The common theme that underlies all our research is self-assembling hybrid protein-DNA and peptide-DNA nanomaterials. We seek to merge the programmability of DNA nanotechnology through the functionality and structural diversity of proteins, which in turn requires site-specific biological conjugates. Four broad areas of interest include:
Structural protein-DNA nanotechnology
Biological systems like cells are a marvel of self-assembling protein nanostructures, which carry out functions like signaling, mechanical support, ligand binding, or intracellular transport. Despite the great chemical diversity of proteins, however, it is still challenging to rationally design nanostructures from scratch. DNA nanotechnology, by contrast, has the advantage of programmability thanks to the specificity of Watson-Crick pairing, but at the expense of chemical and functional diversity. We aim to merge protein and DNA nanotechnology, by integrating self-assembling protein motifs such as coiled-coils, oligomeric assemblies, or protein-protein interactions with DNA nanostructures. This in turn requires the use of multiple, site-specific bioconjugation reactions to attach oligonucleotide handles to the polypeptide molecule. We also explore non-covalent approaches for modifying proteins and peptides with DNA, including protein-based interactions (e.g. coiled-coils) or completely synthetic motifs (e.g. host-guest chemistry).

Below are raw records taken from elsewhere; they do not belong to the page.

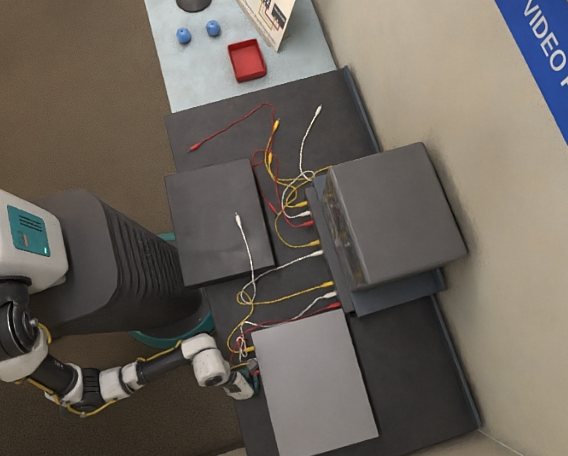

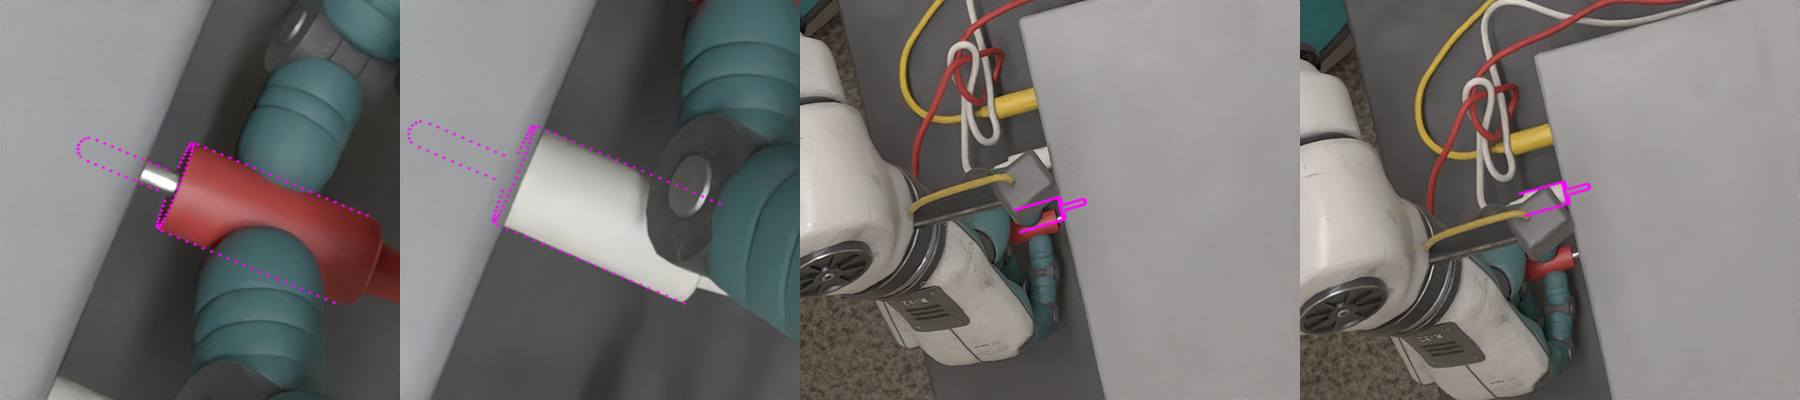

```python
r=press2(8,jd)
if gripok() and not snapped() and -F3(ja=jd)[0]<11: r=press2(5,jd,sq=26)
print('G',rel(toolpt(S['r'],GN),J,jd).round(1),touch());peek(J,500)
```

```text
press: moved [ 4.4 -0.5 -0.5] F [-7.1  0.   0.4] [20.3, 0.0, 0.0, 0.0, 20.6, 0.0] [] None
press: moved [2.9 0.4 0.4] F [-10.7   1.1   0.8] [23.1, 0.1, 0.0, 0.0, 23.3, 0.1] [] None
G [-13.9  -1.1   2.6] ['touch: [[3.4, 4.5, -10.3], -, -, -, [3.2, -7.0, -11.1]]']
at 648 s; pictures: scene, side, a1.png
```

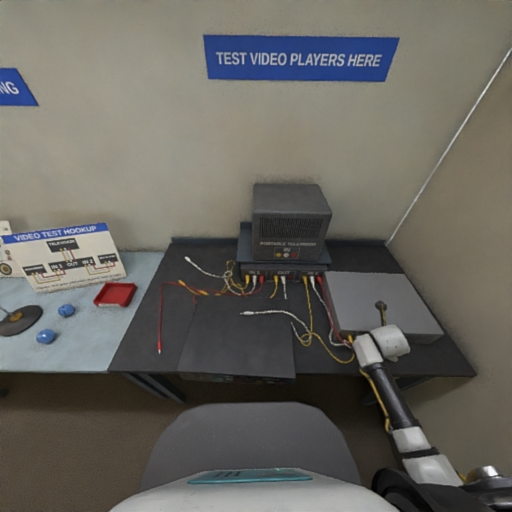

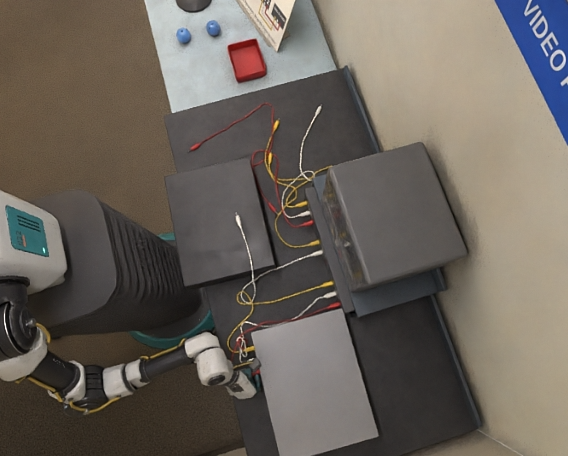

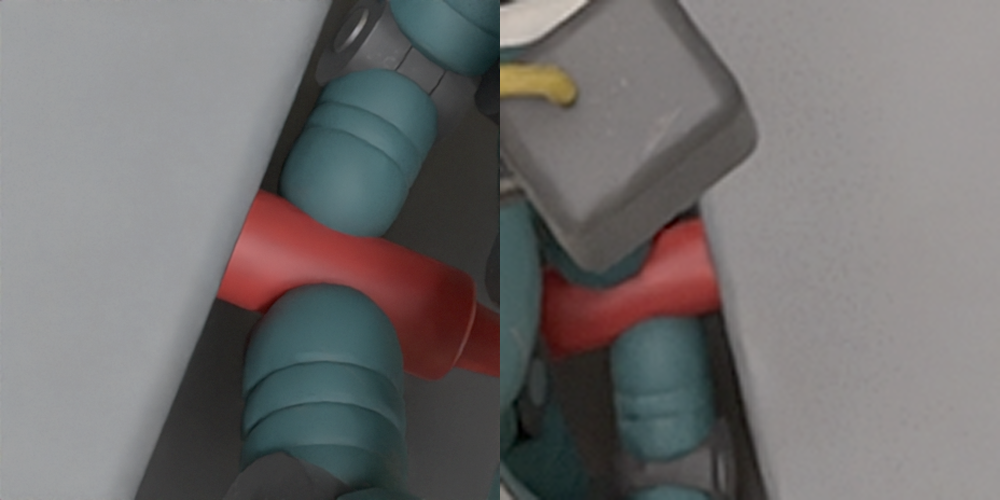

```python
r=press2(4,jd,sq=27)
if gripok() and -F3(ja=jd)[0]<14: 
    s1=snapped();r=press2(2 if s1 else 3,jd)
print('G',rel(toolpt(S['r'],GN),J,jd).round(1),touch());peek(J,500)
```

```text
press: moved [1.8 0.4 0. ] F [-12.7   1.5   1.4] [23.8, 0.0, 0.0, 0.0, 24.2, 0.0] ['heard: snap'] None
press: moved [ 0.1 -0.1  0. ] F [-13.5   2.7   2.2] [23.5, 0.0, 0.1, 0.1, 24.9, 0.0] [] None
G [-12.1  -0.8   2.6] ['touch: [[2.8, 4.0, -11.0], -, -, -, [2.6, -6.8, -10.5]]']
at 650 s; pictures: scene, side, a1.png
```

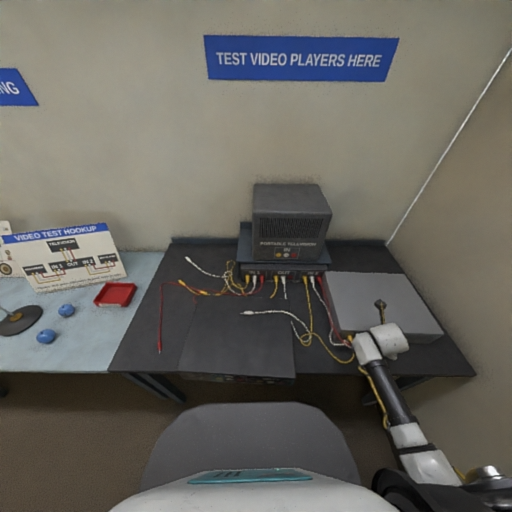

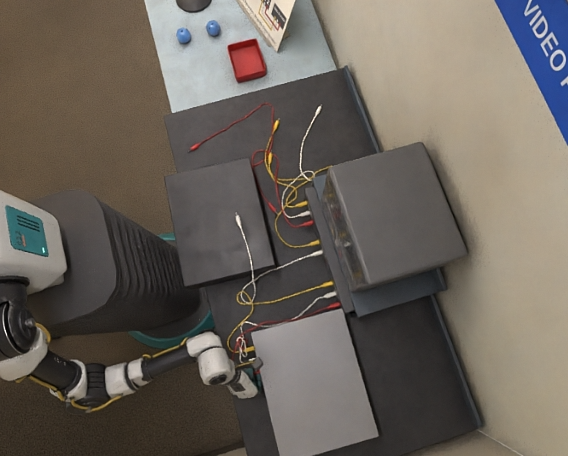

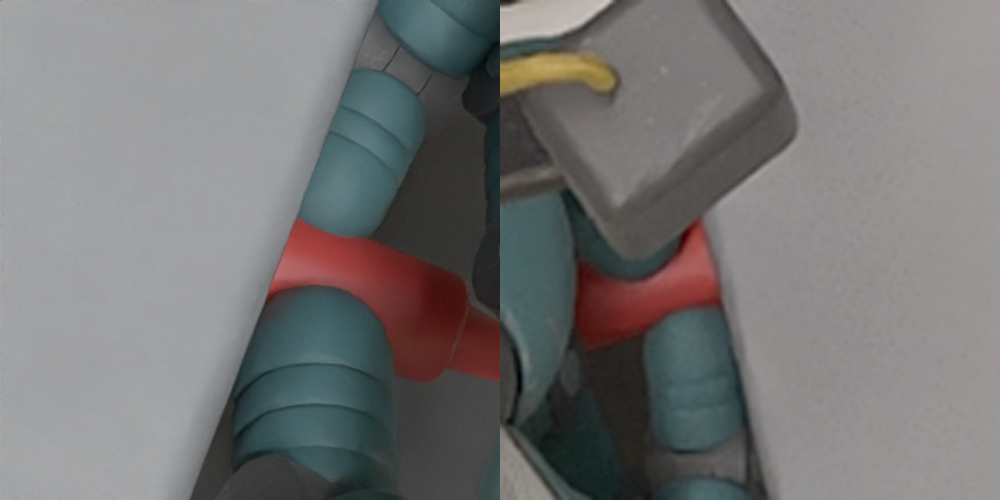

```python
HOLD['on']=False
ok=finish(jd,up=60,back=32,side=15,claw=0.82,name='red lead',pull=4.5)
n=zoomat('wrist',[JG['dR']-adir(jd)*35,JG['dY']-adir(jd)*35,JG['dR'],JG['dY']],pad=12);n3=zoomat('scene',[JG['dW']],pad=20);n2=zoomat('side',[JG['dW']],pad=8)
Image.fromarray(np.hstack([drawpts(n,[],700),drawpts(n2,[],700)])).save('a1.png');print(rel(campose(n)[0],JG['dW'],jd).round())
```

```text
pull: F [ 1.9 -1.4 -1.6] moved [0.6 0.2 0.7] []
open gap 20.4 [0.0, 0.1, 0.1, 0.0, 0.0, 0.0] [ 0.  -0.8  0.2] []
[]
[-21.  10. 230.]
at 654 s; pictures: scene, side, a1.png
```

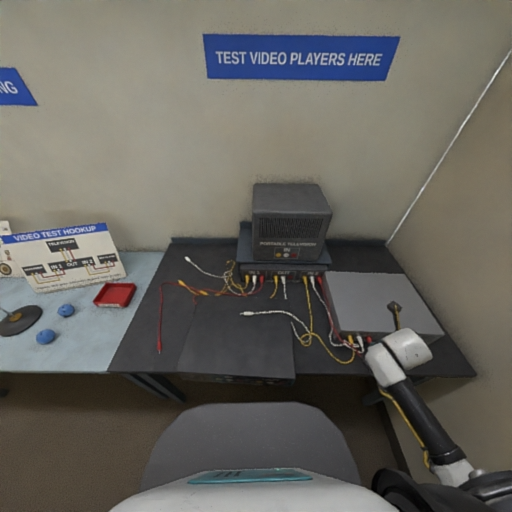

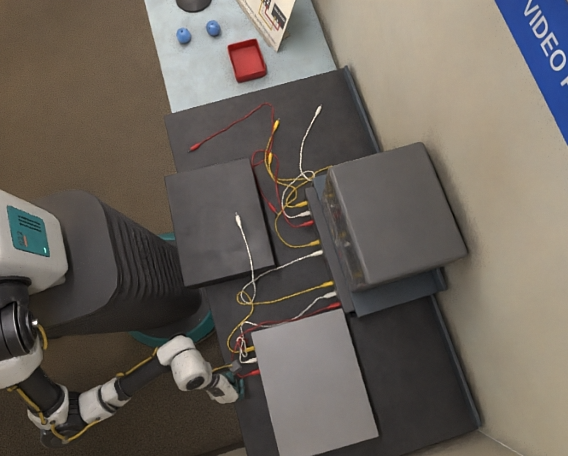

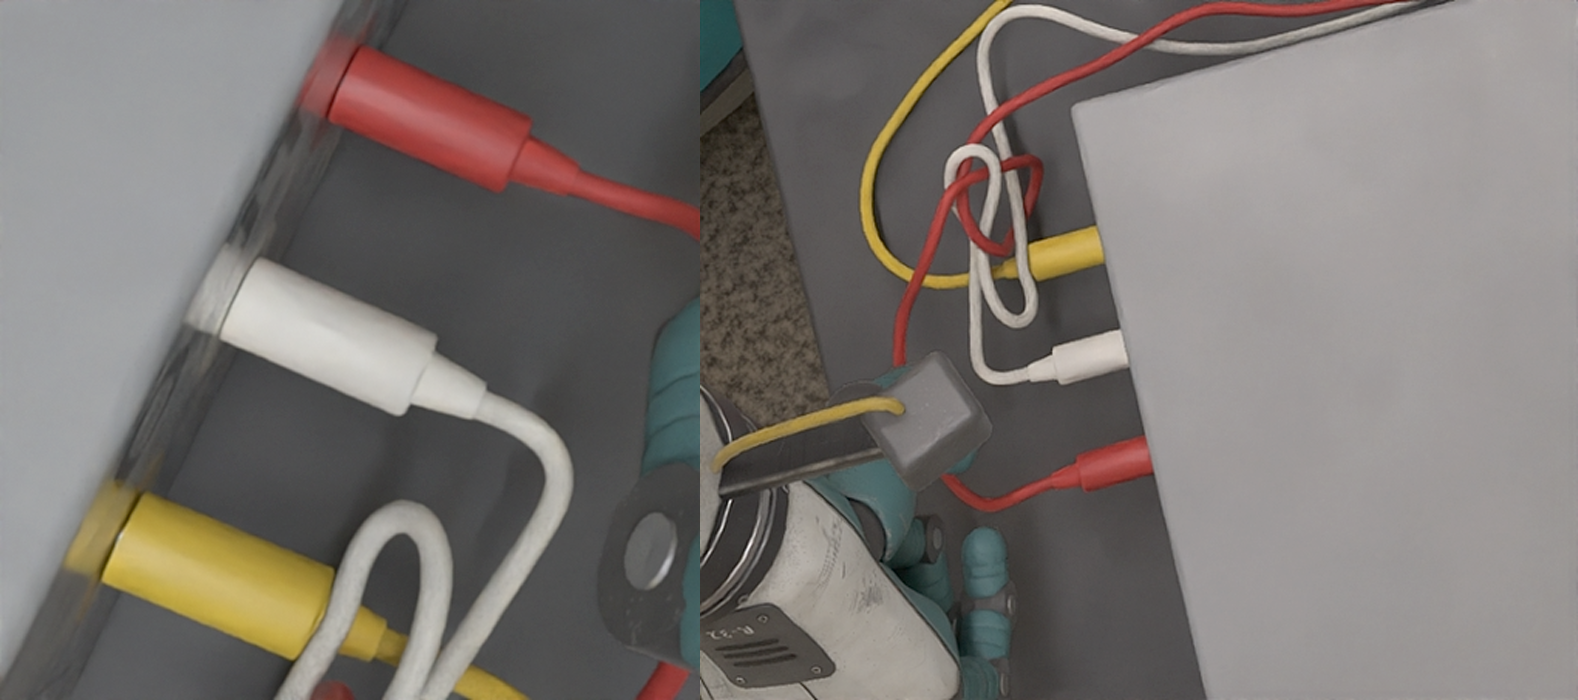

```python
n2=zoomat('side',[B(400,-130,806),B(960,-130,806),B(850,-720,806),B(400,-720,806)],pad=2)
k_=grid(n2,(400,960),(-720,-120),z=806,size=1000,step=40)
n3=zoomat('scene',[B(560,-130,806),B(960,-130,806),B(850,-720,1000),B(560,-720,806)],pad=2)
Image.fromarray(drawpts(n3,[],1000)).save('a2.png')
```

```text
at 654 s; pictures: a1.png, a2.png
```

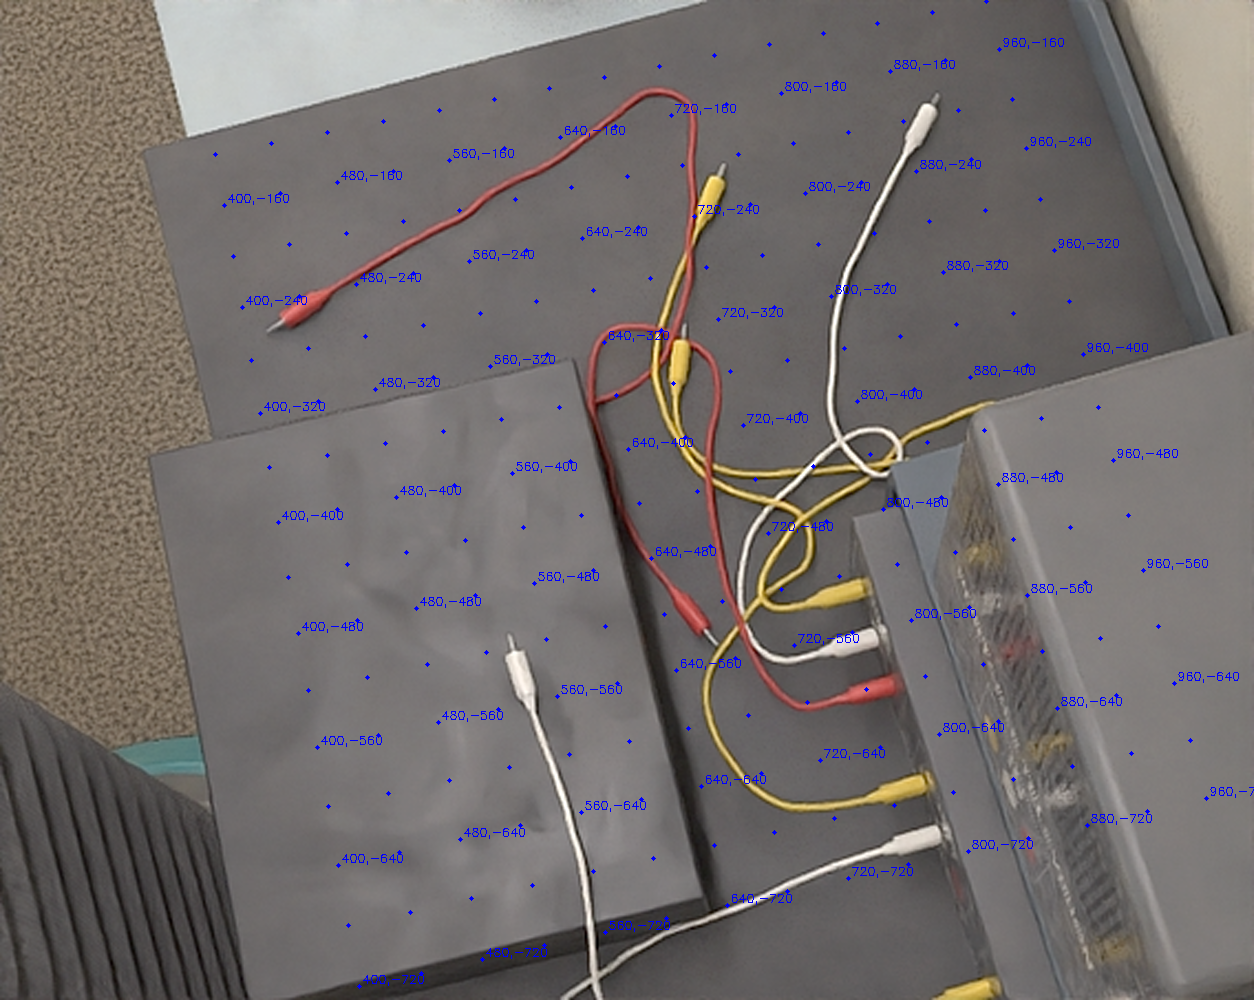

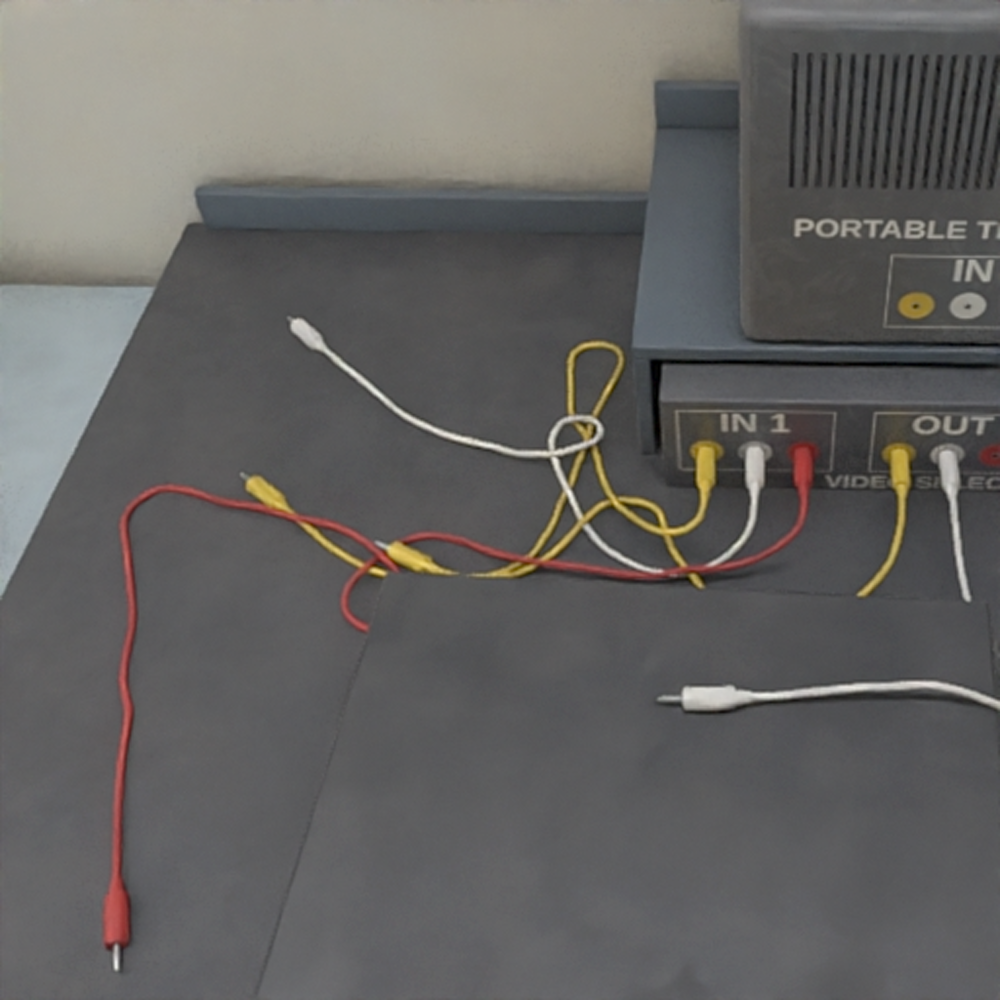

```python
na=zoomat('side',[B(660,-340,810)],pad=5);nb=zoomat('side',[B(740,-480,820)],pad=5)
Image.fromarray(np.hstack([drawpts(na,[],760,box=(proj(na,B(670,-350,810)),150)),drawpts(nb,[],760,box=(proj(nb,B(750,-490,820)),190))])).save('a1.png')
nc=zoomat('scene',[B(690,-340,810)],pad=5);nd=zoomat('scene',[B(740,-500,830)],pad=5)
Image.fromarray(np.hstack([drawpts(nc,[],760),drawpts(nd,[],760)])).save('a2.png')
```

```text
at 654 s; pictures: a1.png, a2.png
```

We aim to create both symmetric structures like fibers, sheets, or 3D cages, and highly anisotropic materials that approach the complexity of DNA origami. We envision these hybrid materials as nanoscaffolds for targeted cargo delivery (“artificial viruses”), development of antibody mimics, as well as the synthesis of vaccines or other immune-modulatory materials, and molecular machines/“nano-bots.”
In addition to their fascinating structural properties, proteins and peptides have a wealth of promising functional attributes for biology and medicine. This area of lab research involves making biomaterials (such as dynamic surfaces/hydrogels) and nanomaterials (e.g. synthetic antibodies, vaccines, drug delivery vehicles) using DNA as a functional linker, or as a scaffold/therapeutic cage. We also focus on coating DNA nanostructures with peptide and protein coatings, essentially functionalizing the DNA “skeleton” with a bioactive protein/peptide “skin.” The subset of projects in this area include:
Tissue engineering biomaterials that use DNA as a dynamic trigger to reversibly control the stiffness and presentation of (multiple) bioactive presentation in both space and time
Synthetic antibodies that use DNA scaffolds to position binding peptides and proteins in 3D, for applications in targeting and therapeutics
Functionalizing DNA nanostructures with proteins and peptides in order to enhance targeting, uptake, endosomal escape, and cargo delivery inside of cells
Nanomaterials to modulate the immune response, especially through delivery of siRNA or mRNA into cells, as well as vaccine platforms
For all these projects, we collaborate extensively with biologists, engineers, and doctors to validate our materials in vitro, and eventually transition them to in vivo applications in tissue engineering and regenerative medicine.
DNA-templated synthesis of proteins and protein nanostructures
Oligonucleotides are a remarkable template for the sequence-specific synthesis of other molecules, with a prime example being mRNA translation into an amino acid polymer by the ribosome. We aim to use programmable DNA handles and scaffolds to synthesize novel materials driven by the co-localization and spatial control of the DNA to position peptides and proteins. We are investigating two key areas: (1) Synthesis of full-length proteins from individual peptide fragments via sequential, templated native chemical ligation; and (2) Synthesis of anisotropic protein nanostructures using DNA “assemblers” that position the individual components in space. Our ultimate goal is to synthesize full-length functional proteins “from scratch” (including ones that incorporate many synthetic residues) and “3D protein nano-printing” to build protein structures that approach DNA origami in complexity.
Self-assembled DNA crystals as macromolecular scaffolds
The foundational goal of DNA nanotechnology, as outlined by Ned Seeman in 1982, is to use self-assembling DNA strands to construct 3D crystals with defined cavities, in order to artificially “crystallize” other guest molecules like proteins. In collaboration with the lab of Prof. Hao Yan at ASU, we are exploring both the design principles for novel crystal lattices—with varying cavity sizes and symmetries—and the attachment of guest species like small molecules, catalysts, nanoparticles, peptides, and proteins in these crystals with atomic precision. These materials can be used for both structural elucidation of the guests, as well as to create novel materials from the 3D positioning of functional molecules like enzymes, catalysts, or drugs.